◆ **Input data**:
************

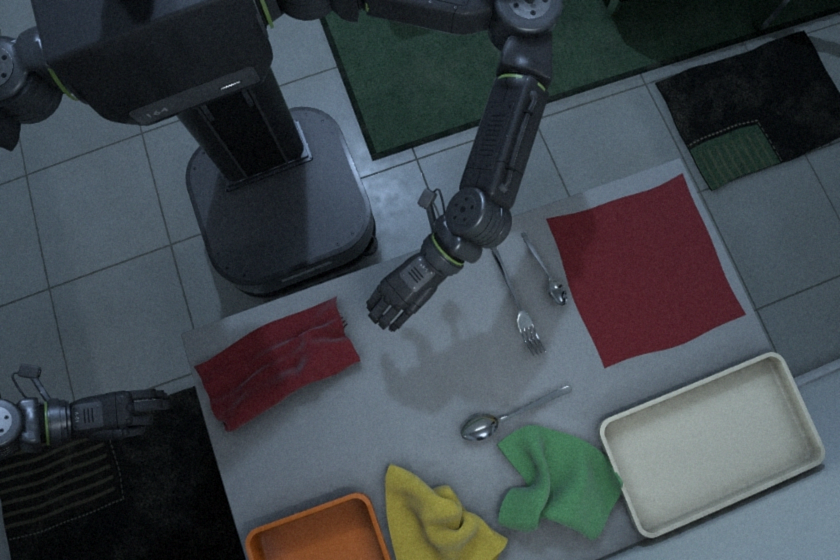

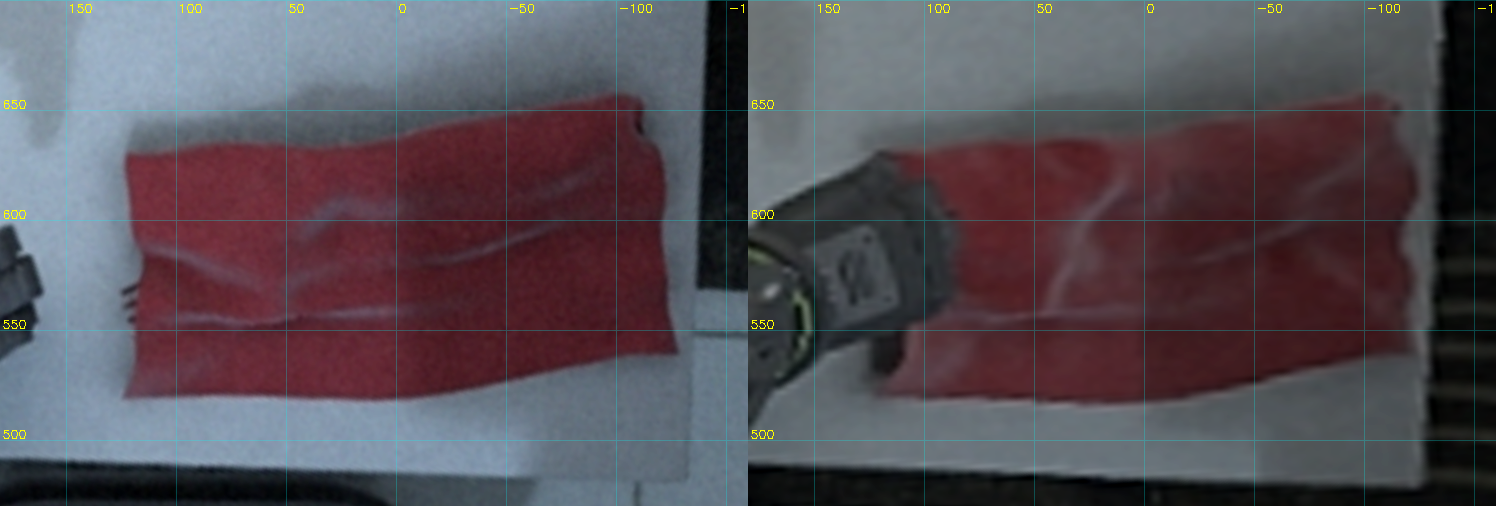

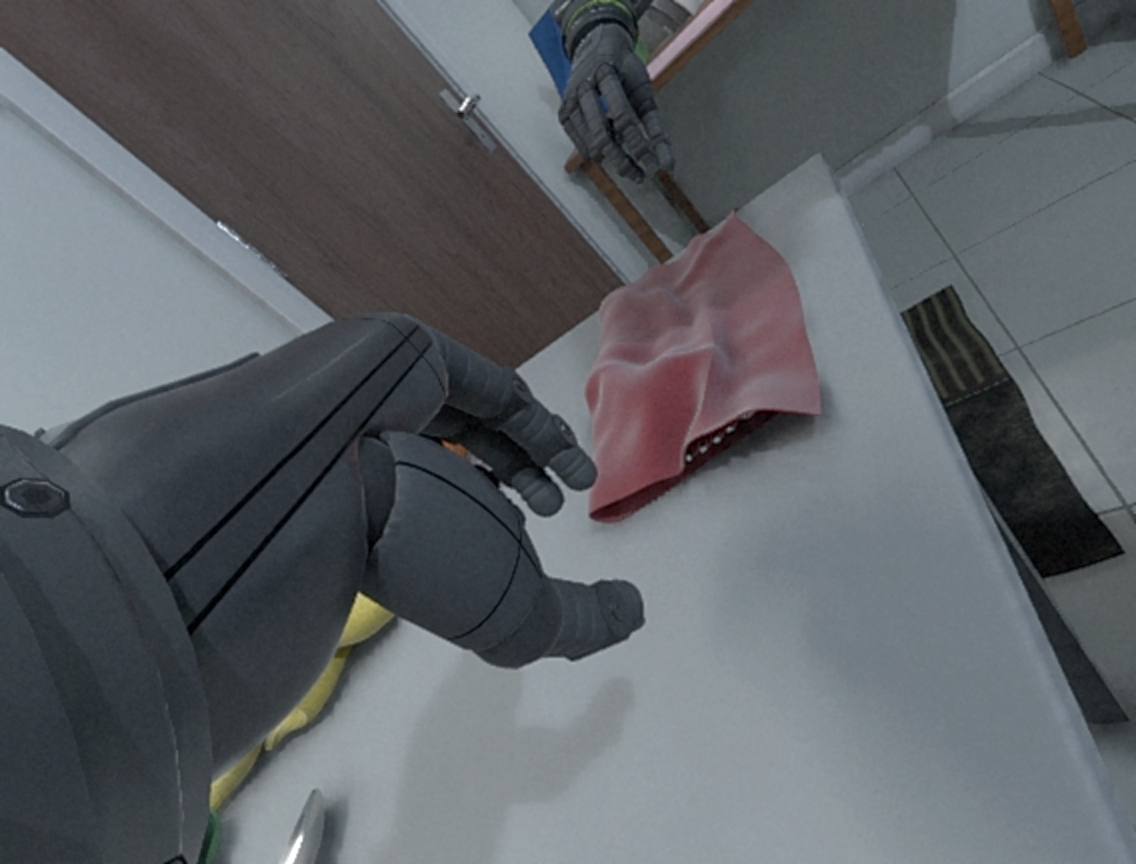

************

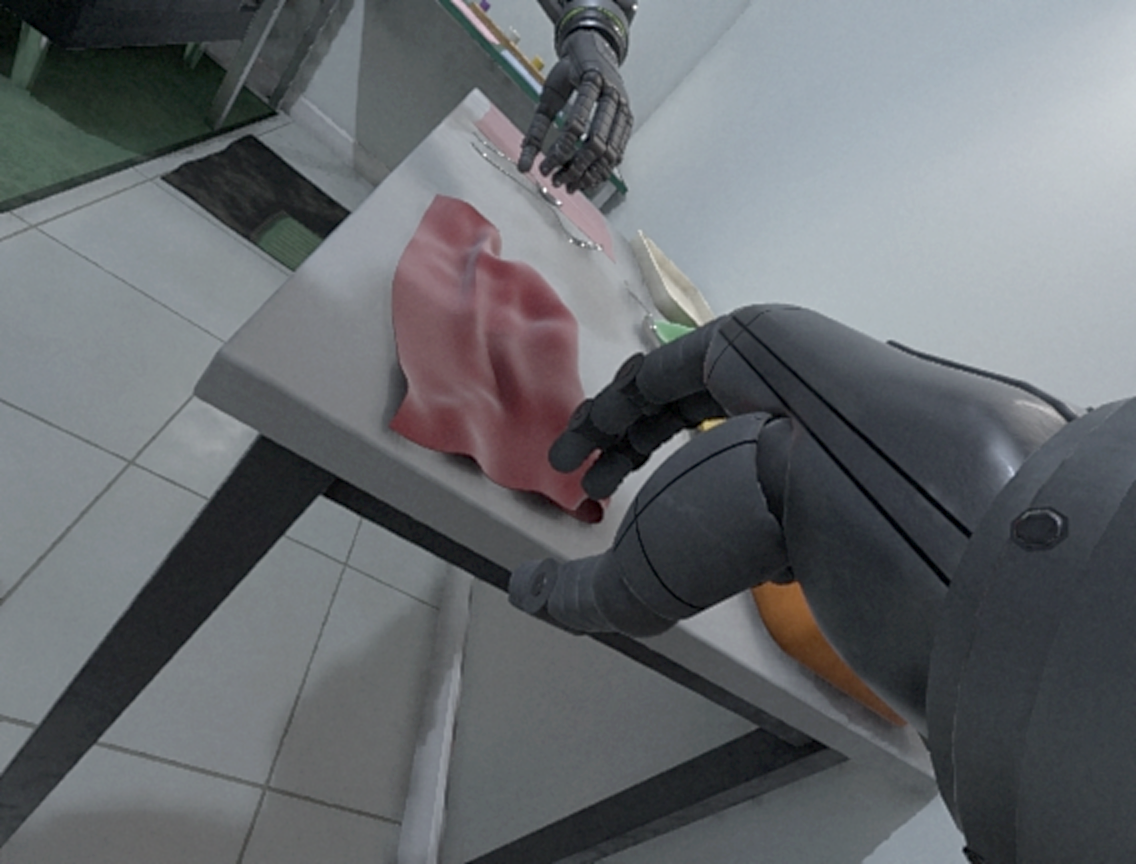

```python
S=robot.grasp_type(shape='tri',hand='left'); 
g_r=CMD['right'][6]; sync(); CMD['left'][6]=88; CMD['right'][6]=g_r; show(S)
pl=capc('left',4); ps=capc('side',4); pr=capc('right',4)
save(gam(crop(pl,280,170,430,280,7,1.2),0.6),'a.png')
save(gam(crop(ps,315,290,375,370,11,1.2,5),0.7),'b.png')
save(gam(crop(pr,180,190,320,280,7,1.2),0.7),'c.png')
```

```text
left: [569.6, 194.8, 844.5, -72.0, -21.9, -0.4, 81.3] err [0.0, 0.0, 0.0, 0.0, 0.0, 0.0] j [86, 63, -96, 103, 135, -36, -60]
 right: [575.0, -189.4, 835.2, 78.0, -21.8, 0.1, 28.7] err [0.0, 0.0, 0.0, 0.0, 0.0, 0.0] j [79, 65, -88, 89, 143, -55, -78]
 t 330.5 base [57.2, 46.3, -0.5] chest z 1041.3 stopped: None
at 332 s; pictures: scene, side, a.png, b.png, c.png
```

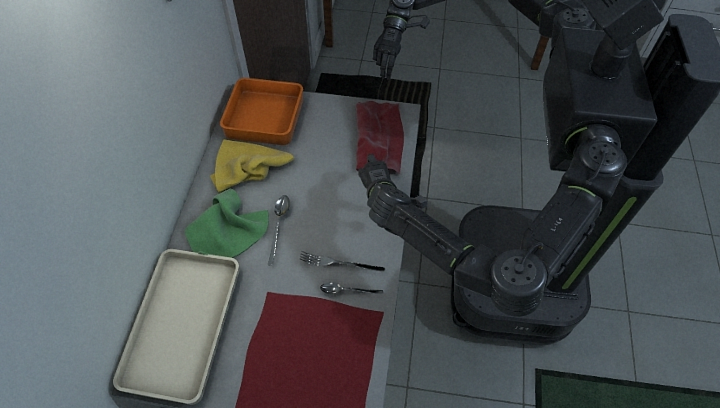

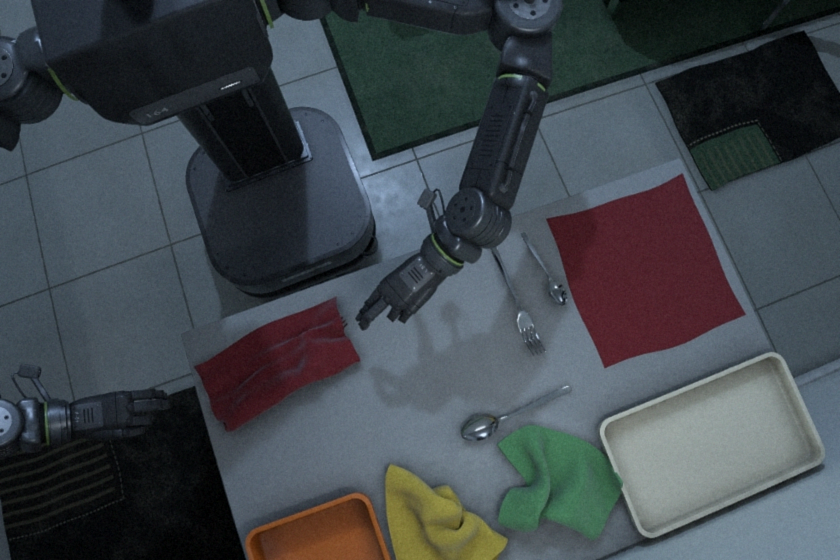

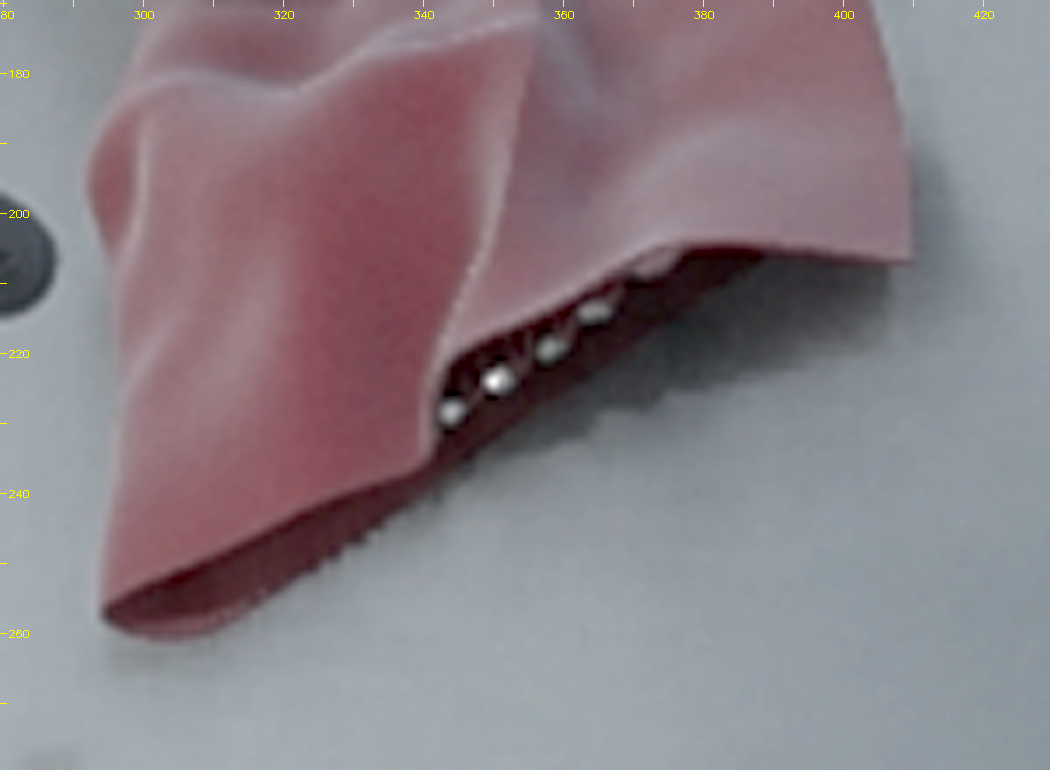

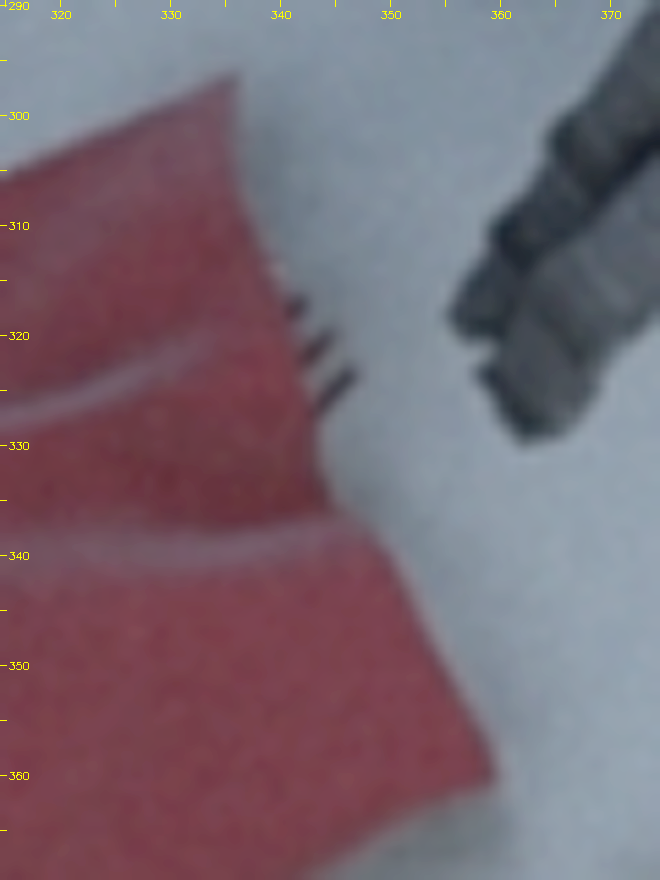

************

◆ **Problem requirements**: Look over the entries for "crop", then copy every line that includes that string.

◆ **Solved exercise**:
save(gam(crop(pl,280,170,430,280,7,1.2),0.6),'a.png')
save(gam(crop(ps,315,290,375,370,11,1.2,5),0.7),'b.png')
save(gam(crop(pr,180,190,320,280,7,1.2),0.7),'c.png')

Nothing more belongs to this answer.